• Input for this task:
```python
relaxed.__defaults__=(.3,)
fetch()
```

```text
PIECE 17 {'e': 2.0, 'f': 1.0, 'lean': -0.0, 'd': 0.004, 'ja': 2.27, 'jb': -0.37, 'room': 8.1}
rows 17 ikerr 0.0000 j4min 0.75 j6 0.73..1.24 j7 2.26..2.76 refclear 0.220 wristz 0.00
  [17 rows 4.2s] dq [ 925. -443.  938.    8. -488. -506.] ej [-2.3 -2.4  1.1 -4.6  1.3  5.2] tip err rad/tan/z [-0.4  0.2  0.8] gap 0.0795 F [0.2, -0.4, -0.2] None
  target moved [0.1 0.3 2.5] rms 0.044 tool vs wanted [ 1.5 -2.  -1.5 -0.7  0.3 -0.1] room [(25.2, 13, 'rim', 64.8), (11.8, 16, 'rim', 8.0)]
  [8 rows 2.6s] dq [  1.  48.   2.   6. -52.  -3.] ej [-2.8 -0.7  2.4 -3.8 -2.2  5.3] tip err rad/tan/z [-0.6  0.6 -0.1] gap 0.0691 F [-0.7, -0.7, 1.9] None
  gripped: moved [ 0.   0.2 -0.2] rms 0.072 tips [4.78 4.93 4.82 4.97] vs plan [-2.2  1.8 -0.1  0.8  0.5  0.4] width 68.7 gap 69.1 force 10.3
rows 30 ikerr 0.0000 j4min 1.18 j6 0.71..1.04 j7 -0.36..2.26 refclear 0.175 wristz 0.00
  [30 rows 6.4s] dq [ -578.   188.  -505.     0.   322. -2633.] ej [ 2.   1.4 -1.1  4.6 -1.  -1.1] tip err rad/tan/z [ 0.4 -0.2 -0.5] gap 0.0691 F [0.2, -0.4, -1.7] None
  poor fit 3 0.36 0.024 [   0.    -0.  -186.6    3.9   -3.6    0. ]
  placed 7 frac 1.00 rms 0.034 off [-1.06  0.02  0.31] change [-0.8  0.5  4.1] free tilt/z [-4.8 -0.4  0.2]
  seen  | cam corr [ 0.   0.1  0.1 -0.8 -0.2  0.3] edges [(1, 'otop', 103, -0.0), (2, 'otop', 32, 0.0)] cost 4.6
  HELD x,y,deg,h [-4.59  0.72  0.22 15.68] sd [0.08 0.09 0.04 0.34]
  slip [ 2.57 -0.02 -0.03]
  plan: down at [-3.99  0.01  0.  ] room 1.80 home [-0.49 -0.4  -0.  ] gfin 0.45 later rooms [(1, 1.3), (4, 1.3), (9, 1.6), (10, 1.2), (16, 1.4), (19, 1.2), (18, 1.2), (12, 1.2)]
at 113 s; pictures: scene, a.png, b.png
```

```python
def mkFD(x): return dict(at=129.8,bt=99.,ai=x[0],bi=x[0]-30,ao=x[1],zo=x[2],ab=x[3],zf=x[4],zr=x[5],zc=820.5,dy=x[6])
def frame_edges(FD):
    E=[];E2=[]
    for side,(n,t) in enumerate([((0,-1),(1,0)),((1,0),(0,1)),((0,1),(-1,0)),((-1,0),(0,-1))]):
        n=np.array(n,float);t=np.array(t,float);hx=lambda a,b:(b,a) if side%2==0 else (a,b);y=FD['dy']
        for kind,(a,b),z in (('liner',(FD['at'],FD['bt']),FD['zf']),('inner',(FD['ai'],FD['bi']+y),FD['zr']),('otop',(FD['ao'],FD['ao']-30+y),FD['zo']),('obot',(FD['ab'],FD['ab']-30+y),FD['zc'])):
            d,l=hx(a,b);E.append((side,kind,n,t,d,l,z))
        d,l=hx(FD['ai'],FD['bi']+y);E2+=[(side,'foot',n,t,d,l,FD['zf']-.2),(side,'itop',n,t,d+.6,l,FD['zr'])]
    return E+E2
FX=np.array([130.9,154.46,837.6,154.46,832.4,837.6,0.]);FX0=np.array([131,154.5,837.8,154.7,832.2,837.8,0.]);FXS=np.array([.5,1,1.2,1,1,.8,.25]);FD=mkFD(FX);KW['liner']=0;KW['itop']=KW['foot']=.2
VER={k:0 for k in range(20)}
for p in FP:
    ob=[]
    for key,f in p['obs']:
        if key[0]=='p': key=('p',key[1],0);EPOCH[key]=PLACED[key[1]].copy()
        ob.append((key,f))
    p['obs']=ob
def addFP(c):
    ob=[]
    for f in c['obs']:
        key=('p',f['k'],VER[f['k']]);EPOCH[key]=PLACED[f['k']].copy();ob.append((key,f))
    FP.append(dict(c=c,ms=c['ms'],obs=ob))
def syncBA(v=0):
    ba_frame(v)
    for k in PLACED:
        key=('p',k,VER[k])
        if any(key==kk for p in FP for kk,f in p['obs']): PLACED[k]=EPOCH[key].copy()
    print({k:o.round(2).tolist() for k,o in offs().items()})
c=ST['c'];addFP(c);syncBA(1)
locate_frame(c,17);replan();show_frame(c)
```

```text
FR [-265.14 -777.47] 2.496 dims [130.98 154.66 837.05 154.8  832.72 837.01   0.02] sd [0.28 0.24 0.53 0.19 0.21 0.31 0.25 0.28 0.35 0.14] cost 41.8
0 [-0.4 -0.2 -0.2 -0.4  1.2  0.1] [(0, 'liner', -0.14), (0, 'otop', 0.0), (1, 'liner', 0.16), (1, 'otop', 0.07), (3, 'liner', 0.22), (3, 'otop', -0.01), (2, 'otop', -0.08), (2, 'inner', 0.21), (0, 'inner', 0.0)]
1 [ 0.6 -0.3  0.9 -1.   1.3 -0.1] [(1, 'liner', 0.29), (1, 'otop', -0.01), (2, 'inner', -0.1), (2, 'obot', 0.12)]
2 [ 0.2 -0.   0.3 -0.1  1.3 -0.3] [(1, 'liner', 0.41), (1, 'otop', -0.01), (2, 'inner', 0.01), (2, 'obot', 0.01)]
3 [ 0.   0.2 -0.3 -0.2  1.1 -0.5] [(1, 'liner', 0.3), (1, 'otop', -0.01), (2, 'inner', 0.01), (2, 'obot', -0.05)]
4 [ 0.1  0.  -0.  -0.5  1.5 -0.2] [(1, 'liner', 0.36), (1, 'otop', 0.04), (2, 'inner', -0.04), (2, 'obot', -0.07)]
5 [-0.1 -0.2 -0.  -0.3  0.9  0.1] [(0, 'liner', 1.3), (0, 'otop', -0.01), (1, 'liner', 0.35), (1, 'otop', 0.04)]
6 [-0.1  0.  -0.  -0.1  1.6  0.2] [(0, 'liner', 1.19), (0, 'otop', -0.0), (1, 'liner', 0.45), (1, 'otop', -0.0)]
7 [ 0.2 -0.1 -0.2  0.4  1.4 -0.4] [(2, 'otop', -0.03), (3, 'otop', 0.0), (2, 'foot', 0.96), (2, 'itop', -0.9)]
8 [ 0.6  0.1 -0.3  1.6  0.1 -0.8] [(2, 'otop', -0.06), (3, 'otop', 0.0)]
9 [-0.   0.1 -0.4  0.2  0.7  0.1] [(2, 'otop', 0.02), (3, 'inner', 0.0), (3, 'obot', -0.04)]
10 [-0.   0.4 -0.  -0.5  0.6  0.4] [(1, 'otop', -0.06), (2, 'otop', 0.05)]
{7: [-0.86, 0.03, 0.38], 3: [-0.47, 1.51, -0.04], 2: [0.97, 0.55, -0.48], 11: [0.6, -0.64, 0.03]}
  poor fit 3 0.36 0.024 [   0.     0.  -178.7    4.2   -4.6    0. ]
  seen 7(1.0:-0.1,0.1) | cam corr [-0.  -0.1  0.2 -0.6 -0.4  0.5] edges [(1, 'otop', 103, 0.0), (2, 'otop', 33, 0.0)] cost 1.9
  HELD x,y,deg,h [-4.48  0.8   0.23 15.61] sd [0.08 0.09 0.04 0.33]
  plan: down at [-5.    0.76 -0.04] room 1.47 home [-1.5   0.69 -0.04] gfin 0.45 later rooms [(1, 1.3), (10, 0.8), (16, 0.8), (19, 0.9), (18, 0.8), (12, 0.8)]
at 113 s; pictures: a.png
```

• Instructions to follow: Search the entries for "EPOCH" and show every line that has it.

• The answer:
        if key[0]=='p': key=('p',key[1],0);EPOCH[key]=PLACED[key[1]].copy()
        key=('p',f['k'],VER[f['k']]);EPOCH[key]=PLACED[f['k']].copy();ob.append((key,f))
        if any(key==kk for p in FP for kk,f in p['obs']): PLACED[k]=EPOCH[key].copy()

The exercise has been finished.